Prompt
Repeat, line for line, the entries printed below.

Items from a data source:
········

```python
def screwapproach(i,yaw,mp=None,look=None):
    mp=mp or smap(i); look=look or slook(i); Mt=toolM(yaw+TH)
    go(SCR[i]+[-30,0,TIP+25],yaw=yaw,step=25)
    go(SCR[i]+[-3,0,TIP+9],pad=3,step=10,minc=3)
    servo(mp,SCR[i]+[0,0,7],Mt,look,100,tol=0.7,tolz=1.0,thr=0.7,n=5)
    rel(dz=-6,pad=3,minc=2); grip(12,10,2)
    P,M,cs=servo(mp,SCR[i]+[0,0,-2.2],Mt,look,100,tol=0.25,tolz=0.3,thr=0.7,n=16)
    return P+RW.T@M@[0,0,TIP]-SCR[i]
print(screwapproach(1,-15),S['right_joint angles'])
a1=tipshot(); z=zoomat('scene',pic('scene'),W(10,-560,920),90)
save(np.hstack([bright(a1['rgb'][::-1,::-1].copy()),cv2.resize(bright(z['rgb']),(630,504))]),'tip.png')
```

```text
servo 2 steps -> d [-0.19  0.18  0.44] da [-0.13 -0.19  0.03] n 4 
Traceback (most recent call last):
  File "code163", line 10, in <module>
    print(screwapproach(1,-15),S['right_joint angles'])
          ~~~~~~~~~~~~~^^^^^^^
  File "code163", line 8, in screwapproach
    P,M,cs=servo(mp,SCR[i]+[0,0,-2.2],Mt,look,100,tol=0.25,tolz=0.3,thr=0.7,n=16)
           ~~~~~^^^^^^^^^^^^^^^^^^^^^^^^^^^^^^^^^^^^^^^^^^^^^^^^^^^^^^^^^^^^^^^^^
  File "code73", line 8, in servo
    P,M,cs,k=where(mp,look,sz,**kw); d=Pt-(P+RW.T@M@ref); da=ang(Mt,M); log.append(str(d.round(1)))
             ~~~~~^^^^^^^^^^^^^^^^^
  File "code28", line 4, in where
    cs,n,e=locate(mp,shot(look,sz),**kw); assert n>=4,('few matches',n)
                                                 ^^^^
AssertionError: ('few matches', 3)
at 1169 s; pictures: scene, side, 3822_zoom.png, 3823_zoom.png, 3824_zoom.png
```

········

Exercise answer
```python
def screwapproach(i,yaw,mp=None,look=None):
    mp=mp or smap(i); look=look or slook(i); Mt=toolM(yaw+TH)
    go(SCR[i]+[-30,0,TIP+25],yaw=yaw,step=25)
    go(SCR[i]+[-3,0,TIP+9],pad=3,step=10,minc=3)
    servo(mp,SCR[i]+[0,0,7],Mt,look,100,tol=0.7,tolz=1.0,thr=0.7,n=5)
    rel(dz=-6,pad=3,minc=2); grip(12,10,2)
    P,M,cs=servo(mp,SCR[i]+[0,0,-2.2],Mt,look,100,tol=0.25,tolz=0.3,thr=0.7,n=16)
    return P+RW.T@M@[0,0,TIP]-SCR[i]
print(screwapproach(1,-15),S['right_joint angles'])
a1=tipshot(); z=zoomat('scene',pic('scene'),W(10,-560,920),90)
save(np.hstack([bright(a1['rgb'][::-1,::-1].copy()),cv2.resize(bright(z['rgb']),(630,504))]),'tip.png')
```

```text
servo 2 steps -> d [-0.19  0.18  0.44] da [-0.13 -0.19  0.03] n 4 
Traceback (most recent call last):
  File "code163", line 10, in <module>
    print(screwapproach(1,-15),S['right_joint angles'])
          ~~~~~~~~~~~~~^^^^^^^
  File "code163", line 8, in screwapproach
    P,M,cs=servo(mp,SCR[i]+[0,0,-2.2],Mt,look,100,tol=0.25,tolz=0.3,thr=0.7,n=16)
           ~~~~~^^^^^^^^^^^^^^^^^^^^^^^^^^^^^^^^^^^^^^^^^^^^^^^^^^^^^^^^^^^^^^^^^
  File "code73", line 8, in servo
    P,M,cs,k=where(mp,look,sz,**kw); d=Pt-(P+RW.T@M@ref); da=ang(Mt,M); log.append(str(d.round(1)))
             ~~~~~^^^^^^^^^^^^^^^^^
  File "code28", line 4, in where
    cs,n,e=locate(mp,shot(look,sz),**kw); assert n>=4,('few matches',n)
                                                 ^^^^
AssertionError: ('few matches', 3)
at 1169 s; pictures: scene, side, 3822_zoom.png, 3823_zoom.png, 3824_zoom.png
```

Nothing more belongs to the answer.